As shown in FIG. 2B, an upper portion of the lining layer 120 is removed from the recessed trench 102. The upper portion of insulating layer 110 within the sidewall 102b and the pad layer 230 outside the recessed trench 102 are exposed. At this point, the lining layer 120 comprises a horizontal segment 1 20a at the bottom surface 102a and vertical segments 120b at the sidewalls 102b. To remove the upper portion of the lining layer 120, a photoresist layer or a sacrificial layer may be deposit to fill the recessed trench 102 and then etched back to a predetermined depth. The exposed upper portion of the lining layer 120 is then etched away. The remanent photoresist layer is then removed from the recessed trench 102. After the removal of the upper portion of the lining layer 120, a cleaning process may be carried out to clean the surface of the semiconductor substrate 100. For example, the surface of the semiconductor substrate 100 may be cleaned with a cleaning solution comprising HF or H3PO4.

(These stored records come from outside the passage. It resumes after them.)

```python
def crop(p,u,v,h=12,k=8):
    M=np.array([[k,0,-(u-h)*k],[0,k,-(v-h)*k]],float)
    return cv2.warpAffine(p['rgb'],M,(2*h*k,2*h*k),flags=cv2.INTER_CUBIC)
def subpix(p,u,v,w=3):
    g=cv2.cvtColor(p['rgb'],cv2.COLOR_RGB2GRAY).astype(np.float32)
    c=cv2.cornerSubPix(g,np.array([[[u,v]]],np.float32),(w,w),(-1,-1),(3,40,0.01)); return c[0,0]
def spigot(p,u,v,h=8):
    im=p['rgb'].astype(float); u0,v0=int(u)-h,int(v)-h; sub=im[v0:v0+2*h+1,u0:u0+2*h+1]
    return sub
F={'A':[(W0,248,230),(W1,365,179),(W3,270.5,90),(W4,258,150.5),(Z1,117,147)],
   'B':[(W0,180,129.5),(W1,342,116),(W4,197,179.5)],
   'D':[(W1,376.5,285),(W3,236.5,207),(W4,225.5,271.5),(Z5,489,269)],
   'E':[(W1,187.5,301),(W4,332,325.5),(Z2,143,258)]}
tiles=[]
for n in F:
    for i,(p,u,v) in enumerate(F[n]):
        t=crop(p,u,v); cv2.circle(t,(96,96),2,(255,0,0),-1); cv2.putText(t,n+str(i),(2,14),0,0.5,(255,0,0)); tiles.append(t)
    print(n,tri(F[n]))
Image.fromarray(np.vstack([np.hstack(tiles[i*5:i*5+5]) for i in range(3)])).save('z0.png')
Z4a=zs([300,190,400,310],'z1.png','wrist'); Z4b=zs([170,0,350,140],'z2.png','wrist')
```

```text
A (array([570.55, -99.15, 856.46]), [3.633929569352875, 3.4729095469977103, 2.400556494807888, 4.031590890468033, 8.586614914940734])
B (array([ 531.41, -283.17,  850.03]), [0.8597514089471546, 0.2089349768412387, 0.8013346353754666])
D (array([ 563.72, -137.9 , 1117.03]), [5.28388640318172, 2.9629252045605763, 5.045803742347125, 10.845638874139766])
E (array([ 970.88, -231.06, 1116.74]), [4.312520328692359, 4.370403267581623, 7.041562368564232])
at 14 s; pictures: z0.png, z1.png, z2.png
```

As shown in FIG. 2C, after the cleaning process, a selective tungsten deposition process is carried out to selectively deposit a tungsten layer 320 on the horizontal segment 120a and the vertical segments 120b of the lining layer 120. The tungsten substantially does not deposit on the exposed upper portion of insulating layer 110 within the sidewall 102b and the exposed pad layer 230 outside the recessed trench 102. By way of example, to selectively deposit the tungsten layer 320 on the lining layer 120, in a first stage, a reaction gas comprising tungsten hexafluoride (WF6) may be employed to react with the TiN, thereby forming W seed layer thereon. In a second stage, hydrogen (H2) and WF6 gases are supplied to selectively grow W layer on the lining layer 120 in a relatively higher growth rate.

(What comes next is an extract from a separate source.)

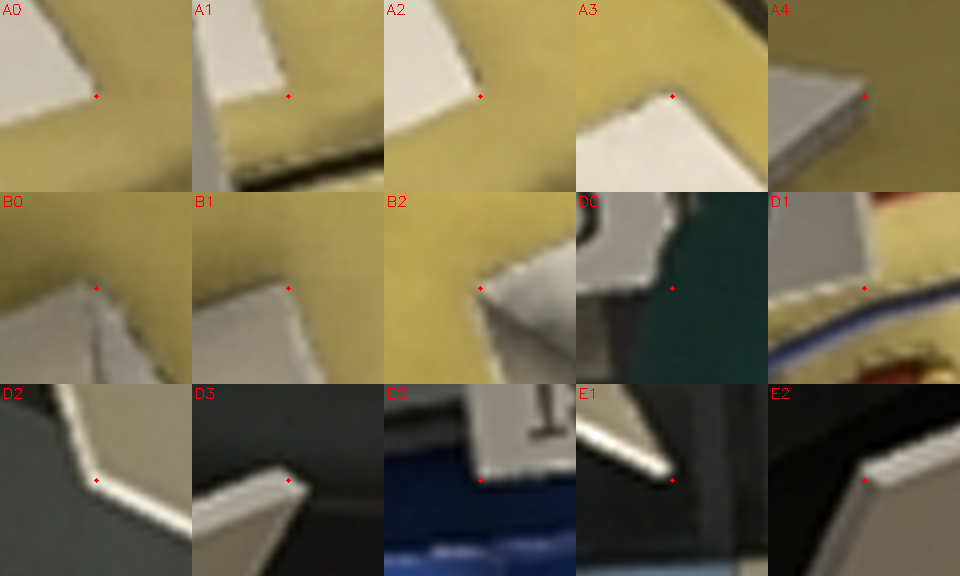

It is advantageous to use the present invention because the majority of the lining layer 120 is removed prior to the selective W deposition. Only the specific W binding sites are preserved at the bottom the recessed trench 102. By doing this, the stress is significantly reduced and the word line bending or deformation is avoided.

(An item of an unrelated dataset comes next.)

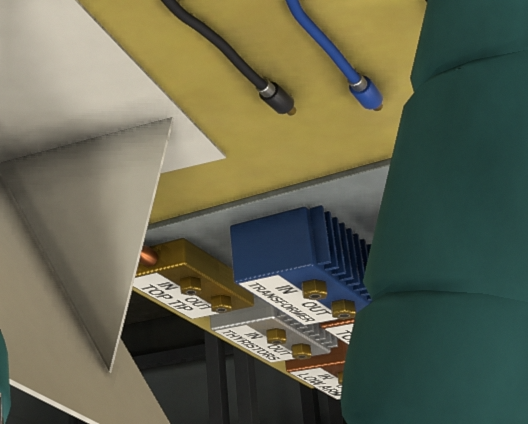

Those skilled in the art will readily observe that numerous modifications and alterations of the device and method may be made while retaining the teachings of the invention. Accordingly, the above disclosure should be construed as limited only by the metes and bounds of the appended claims.

Claims

1-10. (canceled)

11. A buried word line, comprising:

a substrate having thereon a recessed trench comprising a bottom surface and a sidewall;

an insulating layer on the bottom surface and the sidewall;

a lining layer covering the bottom surface and a lower portion of the sidewall in the recessed trench, wherein the lining layer has a cleaned surface that is cleaned by a cleaning solution comprising HF or H3PO4; and

a tungsten layer selectively deposited on the cleaned surface of the lining layer.

12. The buried word line according to claim 11 wherein the lining layer is a TiN layer.

13. The buried word line according to claim 11 wherein an upper portion of the sidewall is not covered by the lining layer.

14. The buried word line according to claim 13 wherein the tungsten layer is not deposited on the upper portion.